ROME, May 25, 2016 – They are the key paragraphs of the post-synodal exhortation “Amoris Laetitia.” And they are also the most intentionally ambiguous, as proven by the multiple and contrasting interpretations and practical applications that they immediately received.

They are the paragraphs of chapter eight that in point of fact give the go-ahead for communion for the divorced and remarried.

That this is where Pope Francis would like to arrive is by now evident to all. And besides, he was already doing it when he was archbishop of Buenos Aires.

But now it is being discovered that some key formulations of “Amoris Laetitia” also have an Argentine prehistory, based as they are on a pair of articles from 2005 and 2006 by Víctor Manuel Fernández, already back then and even more today a thinker of reference for Pope Francis and the ghostwriter of his major texts.

Further below some passages of “Amoris Laetitia” are compared with selections from those two articles by Fernández. The resemblance between the two is very strong.
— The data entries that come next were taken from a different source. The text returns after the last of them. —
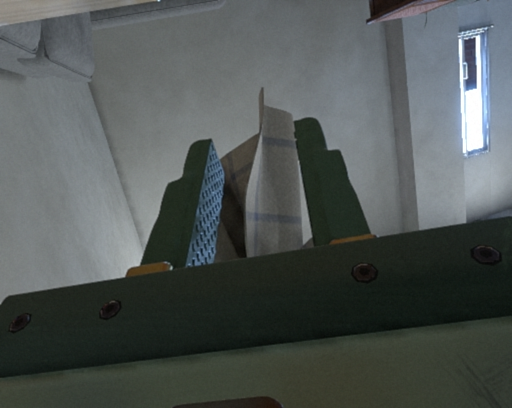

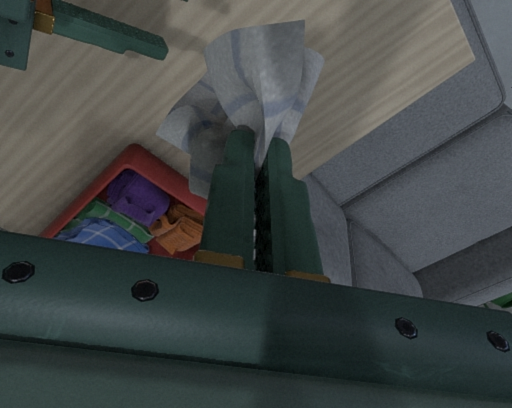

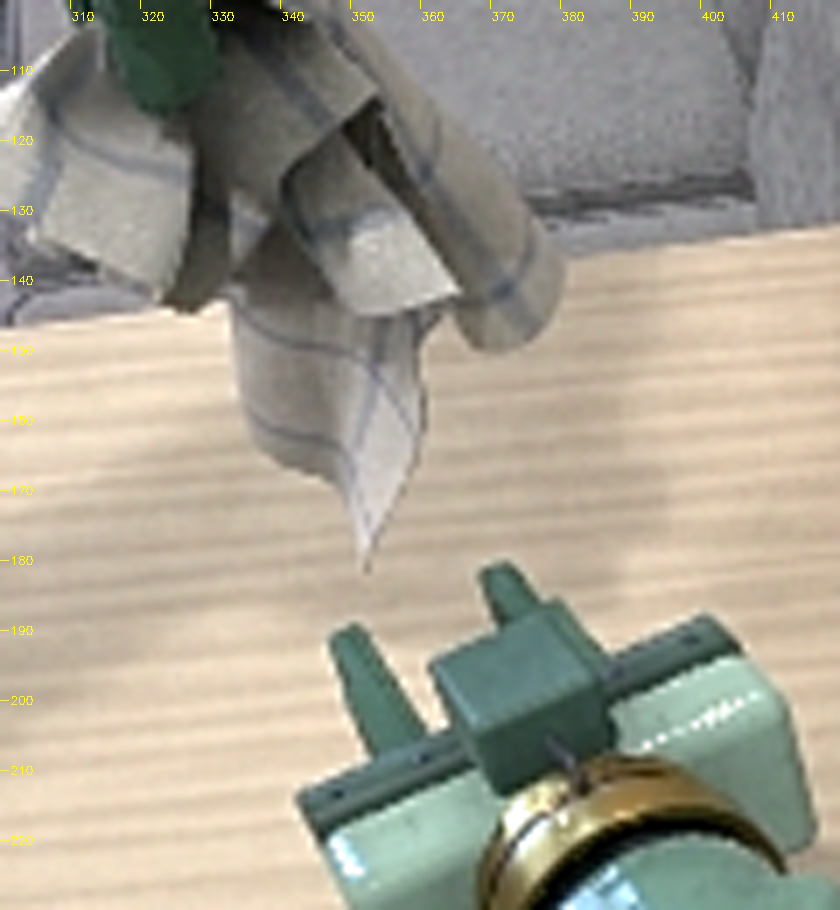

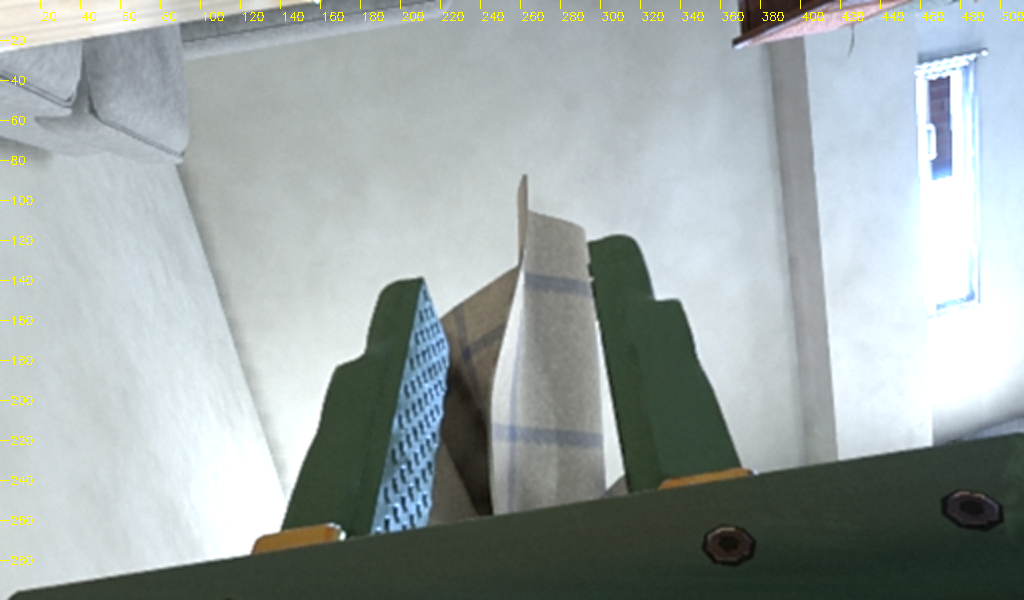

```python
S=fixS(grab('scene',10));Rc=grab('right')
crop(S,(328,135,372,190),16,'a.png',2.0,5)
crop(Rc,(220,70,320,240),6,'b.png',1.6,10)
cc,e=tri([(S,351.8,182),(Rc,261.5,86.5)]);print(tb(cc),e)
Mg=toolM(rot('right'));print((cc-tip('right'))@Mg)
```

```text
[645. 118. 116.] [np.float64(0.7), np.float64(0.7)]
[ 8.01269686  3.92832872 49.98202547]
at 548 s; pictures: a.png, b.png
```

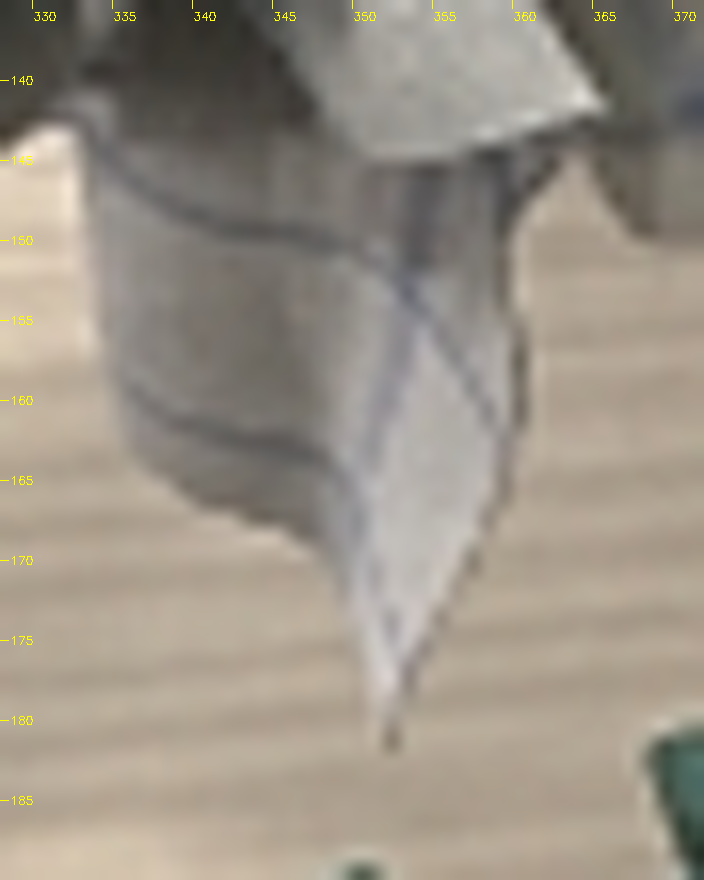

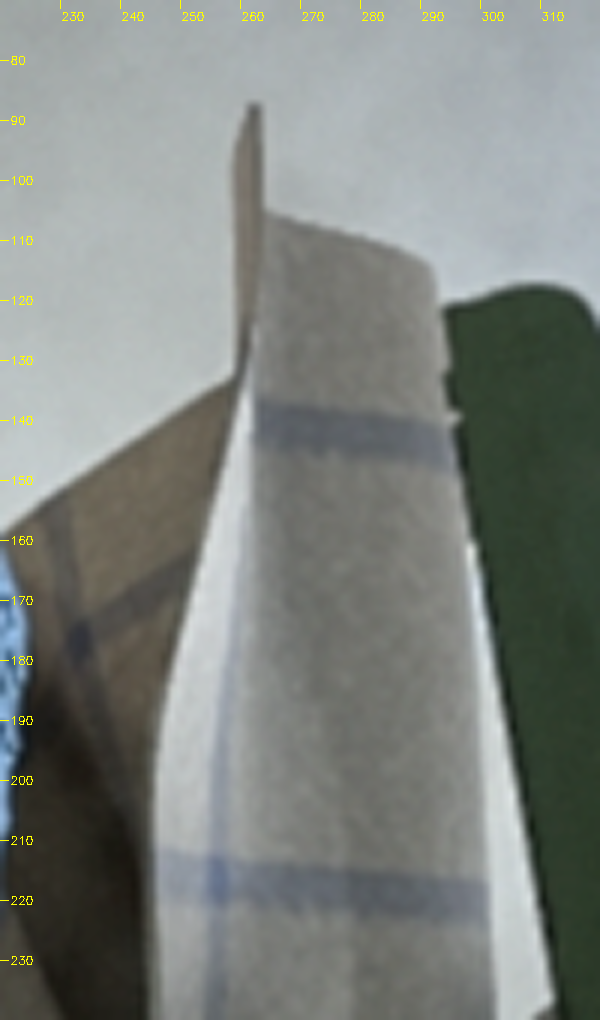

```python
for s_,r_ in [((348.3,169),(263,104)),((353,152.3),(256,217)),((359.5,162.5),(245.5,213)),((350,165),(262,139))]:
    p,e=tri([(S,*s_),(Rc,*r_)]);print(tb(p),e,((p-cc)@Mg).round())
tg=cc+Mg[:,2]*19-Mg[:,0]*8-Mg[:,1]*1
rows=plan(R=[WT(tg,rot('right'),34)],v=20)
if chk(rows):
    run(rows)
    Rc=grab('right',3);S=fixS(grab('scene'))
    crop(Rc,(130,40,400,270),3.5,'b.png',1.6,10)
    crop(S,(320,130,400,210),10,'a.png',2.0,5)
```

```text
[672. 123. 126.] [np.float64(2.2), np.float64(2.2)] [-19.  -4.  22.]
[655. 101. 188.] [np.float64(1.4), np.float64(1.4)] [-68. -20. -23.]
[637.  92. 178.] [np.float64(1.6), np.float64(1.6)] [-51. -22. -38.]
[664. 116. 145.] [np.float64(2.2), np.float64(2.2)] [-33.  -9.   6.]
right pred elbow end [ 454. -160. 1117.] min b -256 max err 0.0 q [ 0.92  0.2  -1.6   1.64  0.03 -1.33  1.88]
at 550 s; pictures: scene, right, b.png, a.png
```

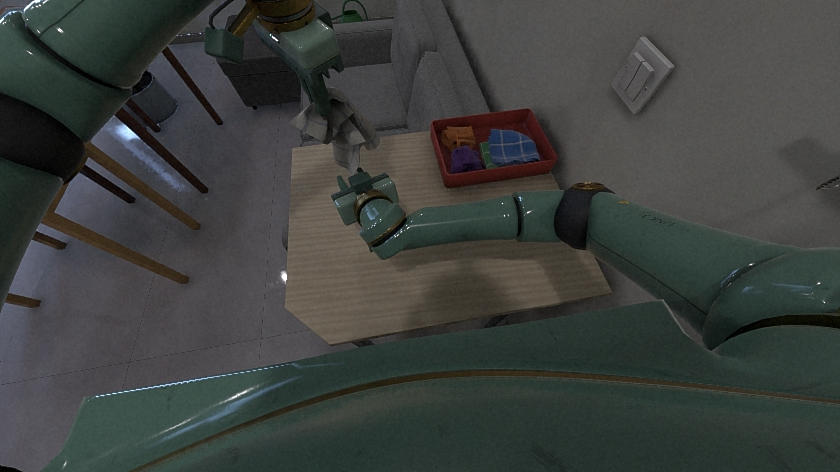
But first it is helpful to get the broad picture.

*

During those years Fernández was professor of theology at the Universidad Católica Argentina in Buenos Aires.
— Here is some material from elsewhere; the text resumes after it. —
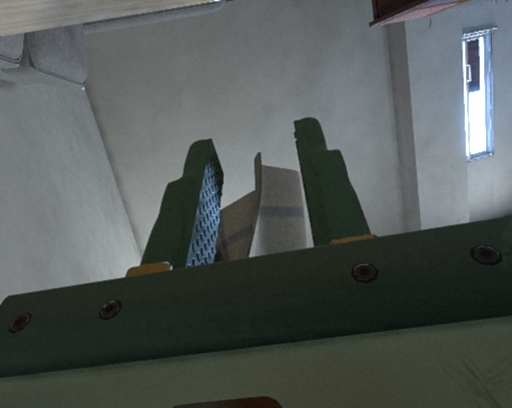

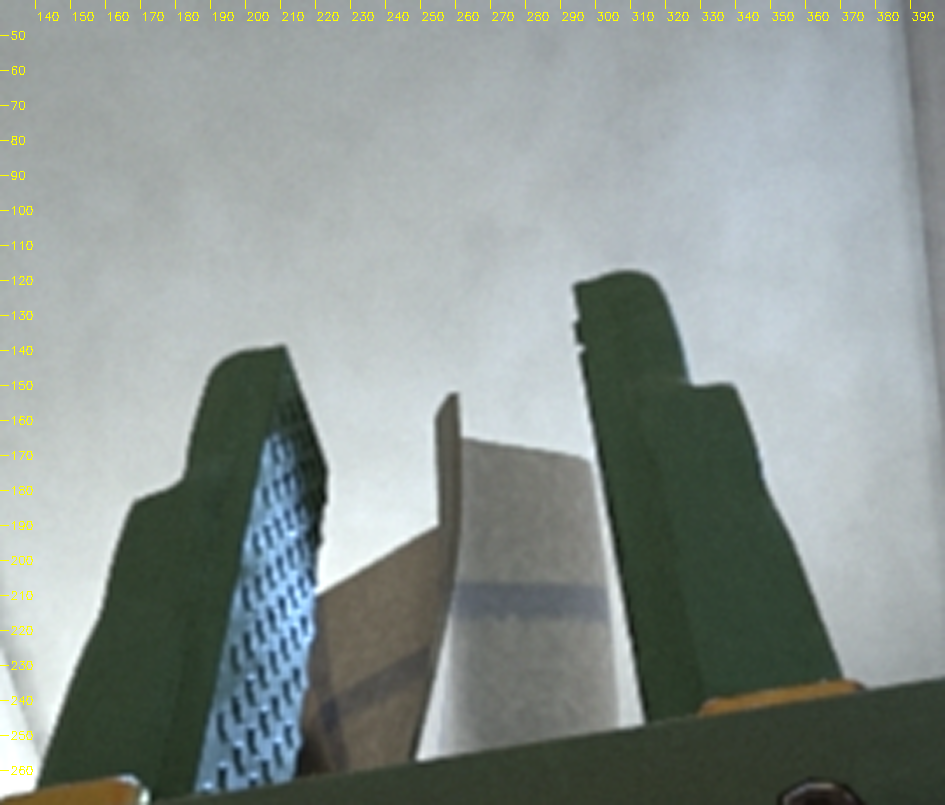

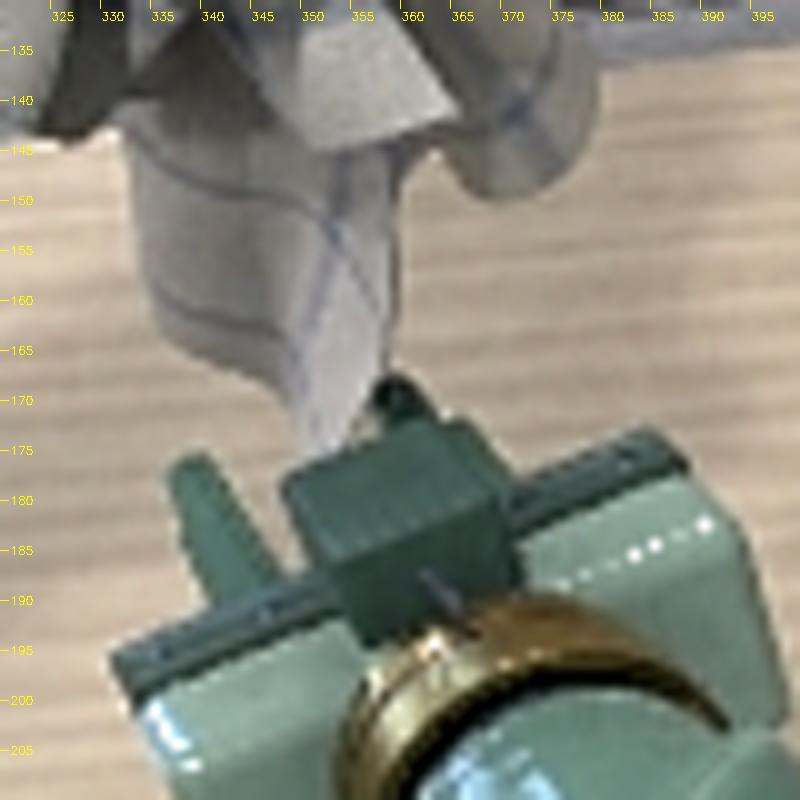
And at that same university in 2004 an international theological conference was held on “Veritatis Splendor,” the encyclical of John Paul II on “certain fundamental truths of Catholic doctrine,” decisively critical of “situational” ethics, the permissive tendency already present among the Jesuits in the 17th century and today more widespread than ever in the Church.

Attention. “Veritatis Splendor” is not a minor encyclical. In March of 2014, in one of his rare and deeply pondered writings as pope emeritus, indicating the encyclicals out of the fourteen published by John Paul II that in his judgment are “most important for the Church,” Joseph Ratzinger cited four of these, with a few lines for each, but then he added a fifth, which was precisely “Veritatis Splendor,” to which he dedicated an entire page, calling it “of unchanged relevance” and concluding that “studying and assimilating this encyclical remains a great and important duty.”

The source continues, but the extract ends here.